"Imagination is the act of celebrating the useless"--James Carroll.
What is useful?
I found myself thinking about that question this weekend. The above quote jumped out at me from a book I was reading in the library of the retreat house where I've squirreled myself away for the freezing cold weekend. What followed was the epiphany that life is totally useless.
If you think about what general relativity says about the center of the universe--you realize that you are it. The center is the frame of reference. You can't have a frame of reference outside your own, no matter how hard you try. Then think about the oddities of quantum mechanics--for instance, I'd mentioned in a previous posting that we blink in and out of existence 186,000 times a day. We don't notice this for two reasons--one is that it's happening non-simultaneously on a particle level. The other reason is that our brains have filters. We can't SEE it happening, just as we can't see many other details. In short--we fill in the gaps with our imagination. Reality is created by us, and everyone's experience of reality is going to be different from their neighbor's.

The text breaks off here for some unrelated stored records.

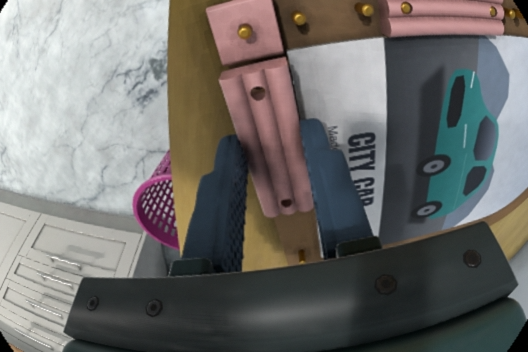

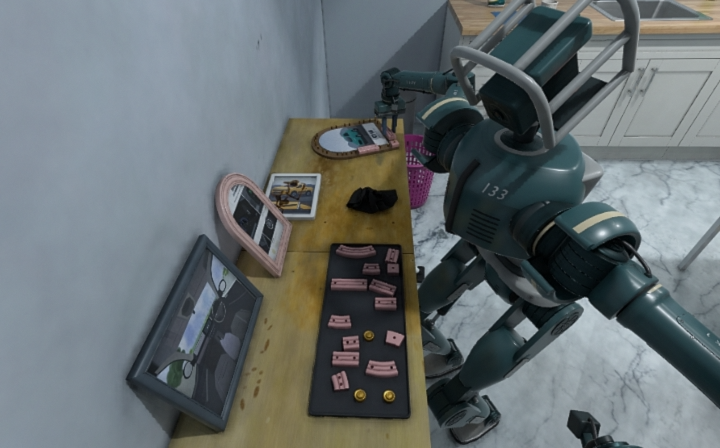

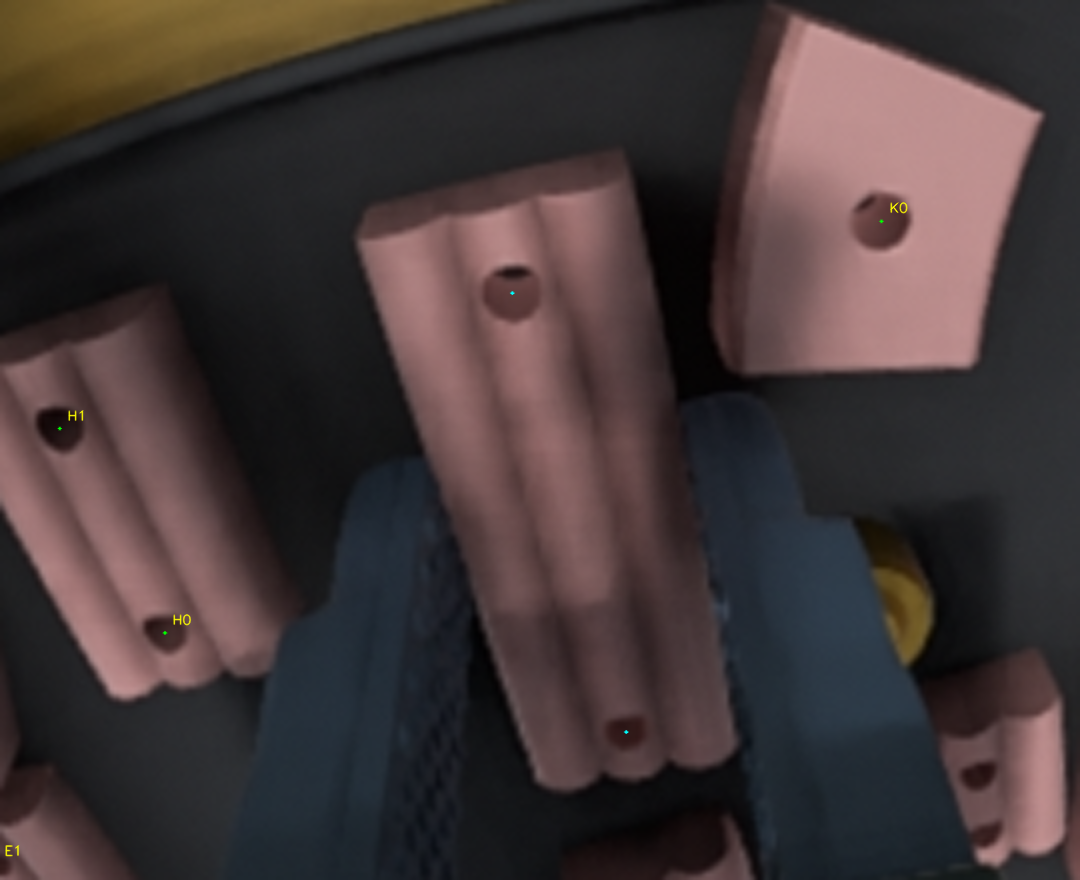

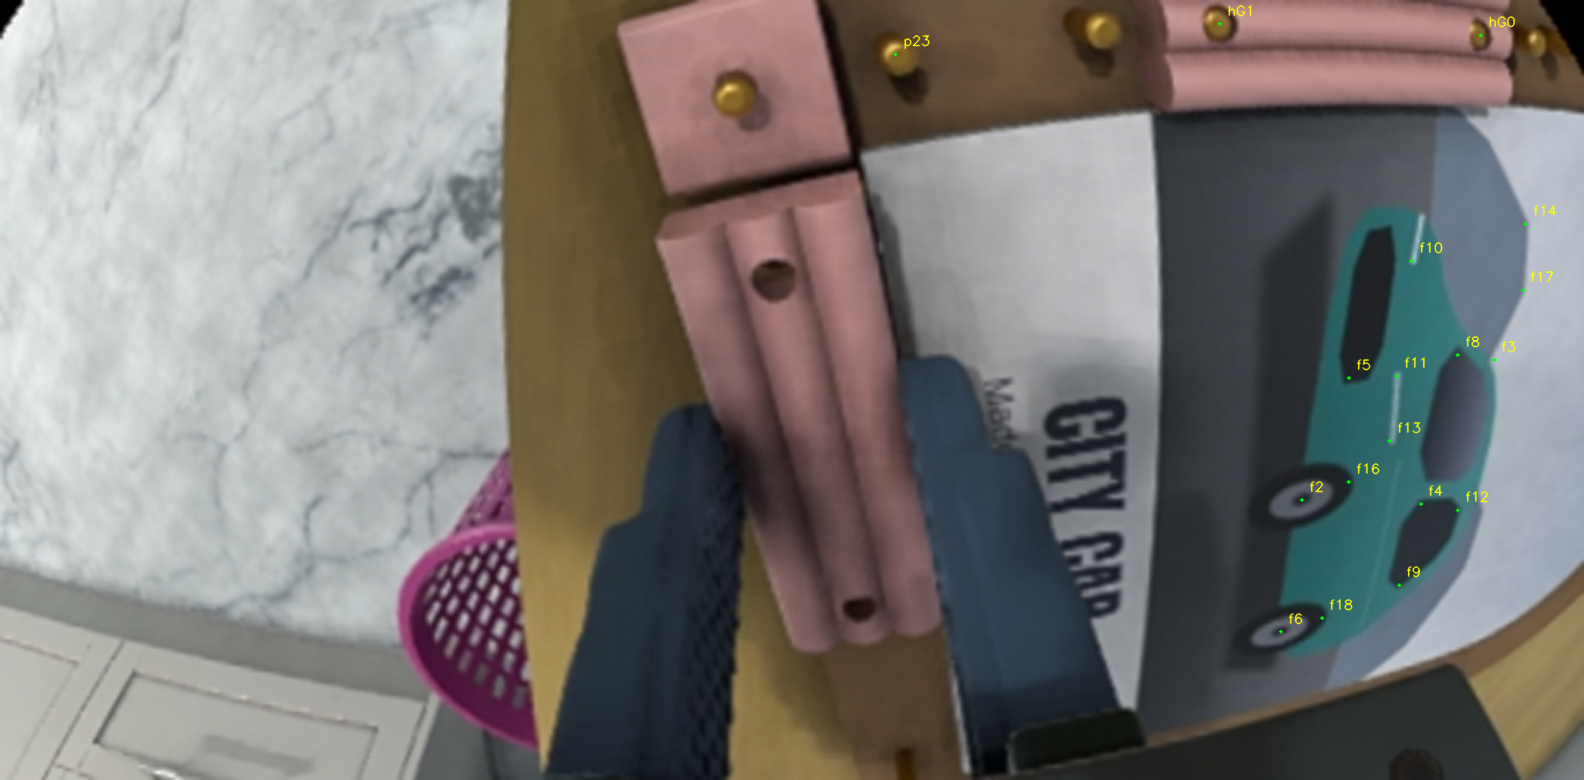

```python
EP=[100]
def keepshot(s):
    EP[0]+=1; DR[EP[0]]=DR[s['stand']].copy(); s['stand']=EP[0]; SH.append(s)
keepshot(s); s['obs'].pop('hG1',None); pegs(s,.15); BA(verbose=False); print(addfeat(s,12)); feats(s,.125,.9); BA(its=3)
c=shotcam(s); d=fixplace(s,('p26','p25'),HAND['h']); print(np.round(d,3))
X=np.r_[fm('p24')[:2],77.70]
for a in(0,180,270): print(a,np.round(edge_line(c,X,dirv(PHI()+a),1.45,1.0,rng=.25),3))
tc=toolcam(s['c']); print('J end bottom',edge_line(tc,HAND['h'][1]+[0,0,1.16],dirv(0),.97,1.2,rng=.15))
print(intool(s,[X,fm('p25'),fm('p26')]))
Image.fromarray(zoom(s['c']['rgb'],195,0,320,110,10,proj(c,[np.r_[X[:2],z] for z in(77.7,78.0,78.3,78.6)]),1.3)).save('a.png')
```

In academia, there has been an attack on the humanities in recent years. Degrees in philosophy, religion, literature, and languages are seen as "useless". What is deemed useful? Those degrees that prepare you for a vocation. Accounting, business, technology, medicine. The last of these has to do with preserving our physical bodies, something impossible in the very long term. Technology is a here-today-gone-tomorrow career; what you're trained for today is obsolete tomorrow. The first two have to do with money--balancing books, selling either products or services. Money is a grand hallucination; in this day and age, it is no more than numbers going back and forth between computer servers. If it is something physical, it's usually rocks or paper given an arbitrary value. We spend a lot of money on things we don't need--and business convinces us to do so. In the grand scheme of things, these fields don't have any more meaning or important than the liberal arts. No one will care how many widgets you sold in 50 years, never mind 10,000 years.
"Useful" careers are presumably those that allow you to achieve financial stability. You can get a job, buy a house, put money in the bank--for what? Well, to meet needs, but often people want to do more than just meet their needs. They want to have leisure. In short--the goal is to save money so that you can spend your quality time being "useless". Most people aren't into having demanding careers just to work for endless hours year round. Unless that career is so wonderful it's like leisure. And leisure is...well, you know.
What is life without imagination? I would suggest it isn't life at all; it's state of living death. You can't have hope without imagination. You can't make any kind of advances in any area without imagination. We create the world. So why do we disdain the professions that are about imagining? Literature, art, music, and religious ritual are all "useless", and that uselessness is what makes us human, the thing that allows us to connect with each other. They don't have a "purpose" other than to tell a kind of story. And our consciousness is nothing but stories. Your whole life has a narrative, whether you're aware of it or not. Either you created it, or society created it for you.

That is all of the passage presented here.